嘘の証言ができない証人喚問ですが、証言をして自分が不利になると思ったら証言の拒否はできるのか?
裁判では黙秘権で、何を聞かれても黙ることが許されますが、国会で行われる証人喚問ではどうなのでしょうか。
目次
民事訴訟での証人喚問
民事訴訟では、証人喚問において以下の場合に証言を拒否できます。
・自己や親族(配偶者、4親等内の血族・3親等内の姻族(これらの関係にあった者)、後見人、被後見人)が刑事訴追を受け、または有罪判決を受ける恐れがある事項や、これらの者の名誉を害すべき事項(民事訴訟法196条)
・公務員の職務上の秘密(民事訴訟法197条1項1場)
・医師、歯科医師、薬剤師、医療品販売業者、助産師、弁護士、弁理士、弁護人、公証人、宗教・祈祷・祭祀の職にあたるもの(これらの職にあった者)が職務上知り得た事項で黙秘すべきもの。(民事訴訟法197条1項2号)
・技術または職業上の秘密に関する事項。(民事訴訟法197条1項3号)
さらに司法書士、行政書士、公認会計士、税理士など、法令上の守秘義務を有する場合に関しても証言を拒否することができます。
事例として、新聞記者の主財源に関して「職業上の秘密」に該当するとして、証言拒絶権を認めた下級審の裁判例があります。
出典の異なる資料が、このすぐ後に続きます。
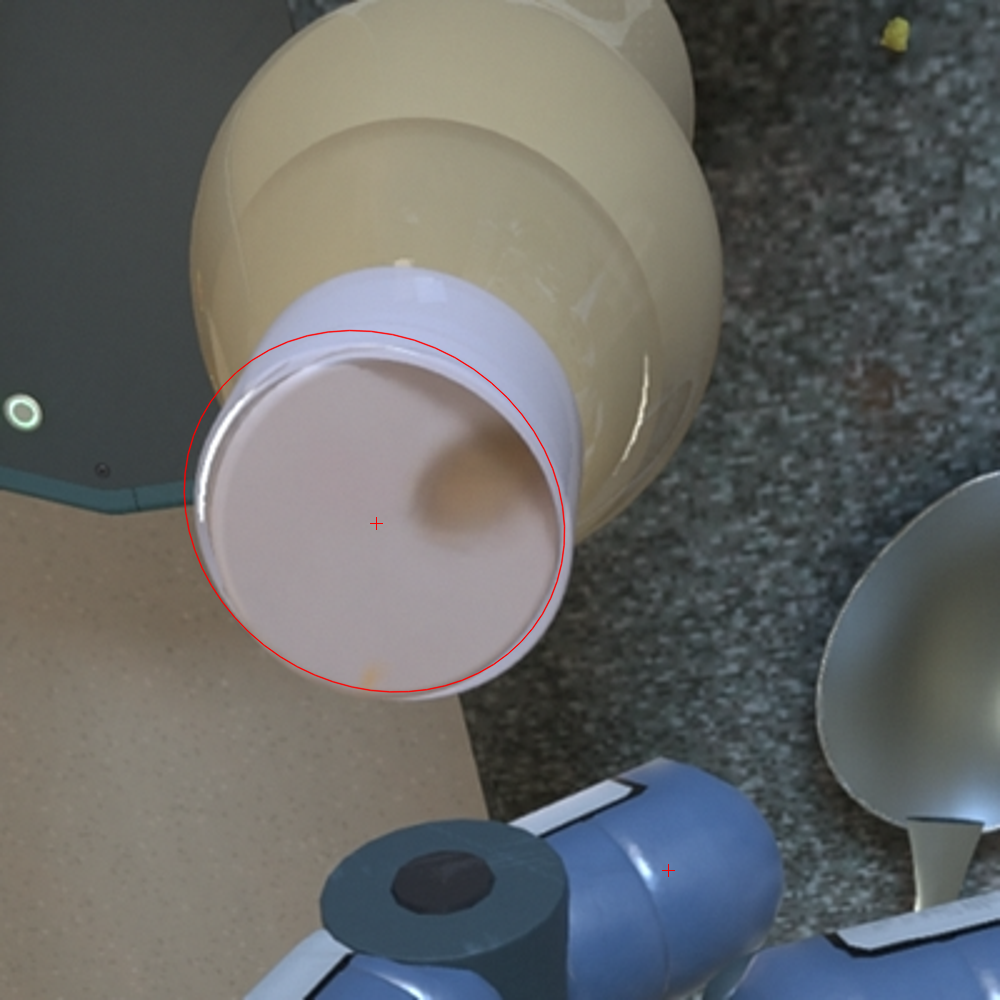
(札幌高決昭和5年8月31日、北海道新聞島田記者事件)
刑事訴訟での証人喚問
刑事訴訟で、証人喚問において以下の場合に証言を拒否することができます。
・自己や親族(配偶者、3親等内の血族・2親等内の姻族、後見監督人、保佐人、被後見人・被保佐人)が刑事訴追を受け、または有罪判決を受ける恐れがある証言。(刑事訴訟法146条、147条)
・医師、歯科医師、助産師、看護師、弁護士、弁理士、弁護人、公証人、宗教の職にあたる者またはこれらの職にあった者が職務上知り得た事実で他人の秘密に関するもの。(民事訴訟法149条)
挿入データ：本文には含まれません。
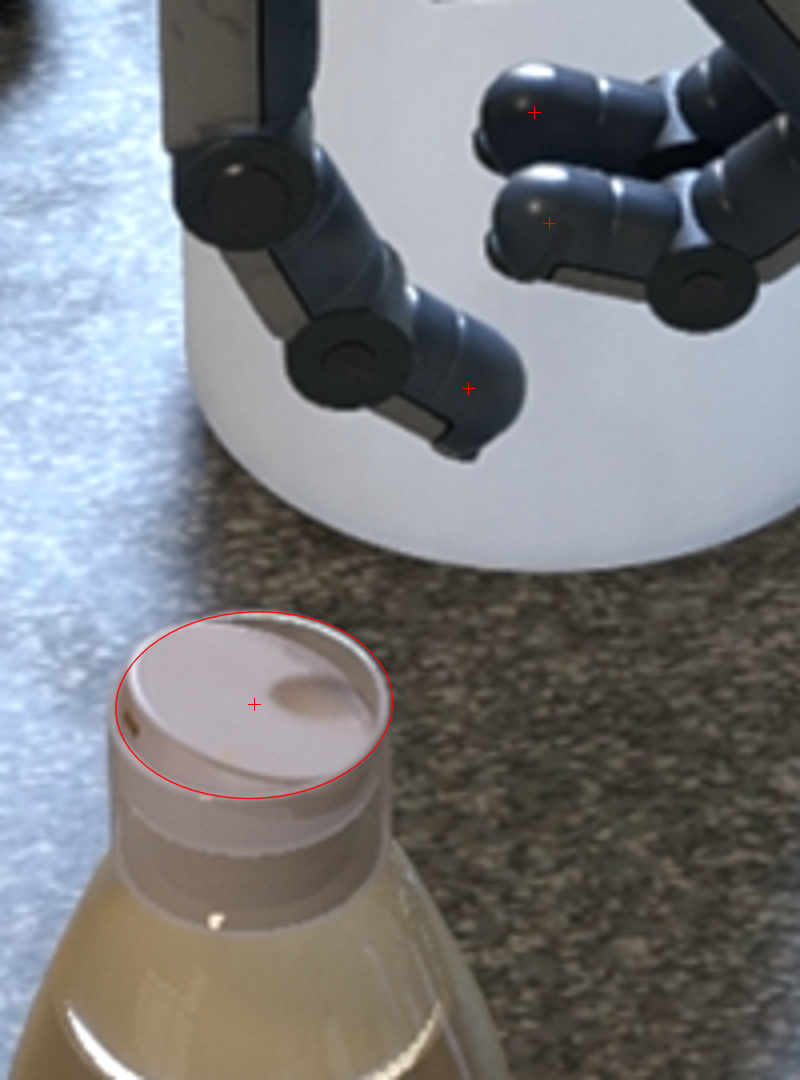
民事訴訟の事項で、新聞記者の主財源に関しての証言拒否権は民事では認められましたが、原稿刑事訴訟法に証言を拒むことができる場合として列挙されていないことから、証言居県は認められないとされました。
民事と刑事で証言の拒否権の扱いが違うので注意が必要ですね。
証人喚問における証言拒否
国会で行われる証人喚問での証言の拒否はどうなるのでしょうか。
証人喚問において以下の場合に証言の拒否が認められます。
・自己や自己の親族等(配偶者・3親等内の血族、・2親等内の姻族(これらの関係にあった者)、後見人・後見監督人・保佐人、被後見人・被保佐人)が刑事訴追を受け、または有罪判決を受ける恐れがあるとき。(議院証言法4条1項)
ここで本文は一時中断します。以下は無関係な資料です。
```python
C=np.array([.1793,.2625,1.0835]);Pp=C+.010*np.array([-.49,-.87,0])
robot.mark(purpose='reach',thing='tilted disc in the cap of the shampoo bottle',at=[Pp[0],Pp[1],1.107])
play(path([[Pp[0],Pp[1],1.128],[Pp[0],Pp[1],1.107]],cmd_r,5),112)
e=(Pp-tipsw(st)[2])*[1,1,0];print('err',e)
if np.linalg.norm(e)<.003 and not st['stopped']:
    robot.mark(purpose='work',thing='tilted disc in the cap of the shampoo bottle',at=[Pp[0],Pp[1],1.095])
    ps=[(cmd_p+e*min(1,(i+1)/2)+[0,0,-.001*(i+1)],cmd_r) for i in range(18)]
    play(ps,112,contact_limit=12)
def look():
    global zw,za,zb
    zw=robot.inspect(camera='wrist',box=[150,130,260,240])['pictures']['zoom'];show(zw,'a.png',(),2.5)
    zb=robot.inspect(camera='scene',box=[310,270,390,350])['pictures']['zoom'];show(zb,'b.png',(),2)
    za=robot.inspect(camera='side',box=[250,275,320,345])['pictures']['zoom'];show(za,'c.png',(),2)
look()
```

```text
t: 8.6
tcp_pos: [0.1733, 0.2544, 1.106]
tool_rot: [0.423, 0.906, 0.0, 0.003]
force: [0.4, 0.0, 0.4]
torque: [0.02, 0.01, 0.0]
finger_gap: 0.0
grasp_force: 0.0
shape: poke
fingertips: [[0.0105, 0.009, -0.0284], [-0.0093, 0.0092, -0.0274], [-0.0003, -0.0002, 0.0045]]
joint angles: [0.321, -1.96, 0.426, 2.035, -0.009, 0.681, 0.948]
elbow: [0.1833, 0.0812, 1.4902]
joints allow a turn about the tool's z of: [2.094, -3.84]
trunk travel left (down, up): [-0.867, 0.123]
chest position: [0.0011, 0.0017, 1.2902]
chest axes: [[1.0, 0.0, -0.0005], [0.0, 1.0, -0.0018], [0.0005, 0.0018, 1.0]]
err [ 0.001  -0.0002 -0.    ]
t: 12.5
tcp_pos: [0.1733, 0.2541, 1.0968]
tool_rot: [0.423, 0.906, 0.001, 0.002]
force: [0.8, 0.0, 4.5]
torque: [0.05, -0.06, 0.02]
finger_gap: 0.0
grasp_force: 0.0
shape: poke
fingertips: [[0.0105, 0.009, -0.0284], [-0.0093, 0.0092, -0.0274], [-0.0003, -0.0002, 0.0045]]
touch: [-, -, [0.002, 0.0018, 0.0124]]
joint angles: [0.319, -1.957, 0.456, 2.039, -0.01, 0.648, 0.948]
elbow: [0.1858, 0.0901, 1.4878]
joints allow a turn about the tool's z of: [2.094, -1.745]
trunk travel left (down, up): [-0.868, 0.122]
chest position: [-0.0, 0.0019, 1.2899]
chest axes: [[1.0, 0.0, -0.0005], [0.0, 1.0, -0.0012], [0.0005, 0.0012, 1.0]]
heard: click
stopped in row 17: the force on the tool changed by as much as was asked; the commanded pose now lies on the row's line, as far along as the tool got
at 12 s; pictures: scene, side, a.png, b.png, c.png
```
・医師、歯科医師、薬剤師、助産師、看護師、弁護士、弁理人、公証人、宗教の職にある者またはこれらの職にあった者が業務上委託を受けたため知り得た事実で他人の秘密に関するもの。(議院証言法4条2項)
となっています。
これらにあてはまる証言は拒否できるというわけですね。
証言すれば自分や親族が刑事罰を受ける可能性があった場合は拒否できる。
職業上で守秘義務がある人が知り得た情報の証言を拒否できるのは賛成しますが、自分が自分の親族が刑罰を受ける可能性があるから証言を拒否できるのはちょっと証人喚問の意味がないと思いますね。
まとめ
国会での証人喚問は裁判ではないですが、TV中継されるため出頭された人はとても緊張するのではないかと思います。
ごくまれに嘘を平気で言う人もいますが、証人喚問の前に宣誓書にサインをします。
しかし、すべてを証言しないといけないわけではないようです。
上で述べましたように、条件によっては証言を拒否できます。
裁判でも警察の調査でも、黙秘権がありますね。
法律は自分で調べて、権利があるなら主張しましょう。
知らないでは自分も自分の親族も不利になってしまいます。
証人喚問の証言は拒否できることもある。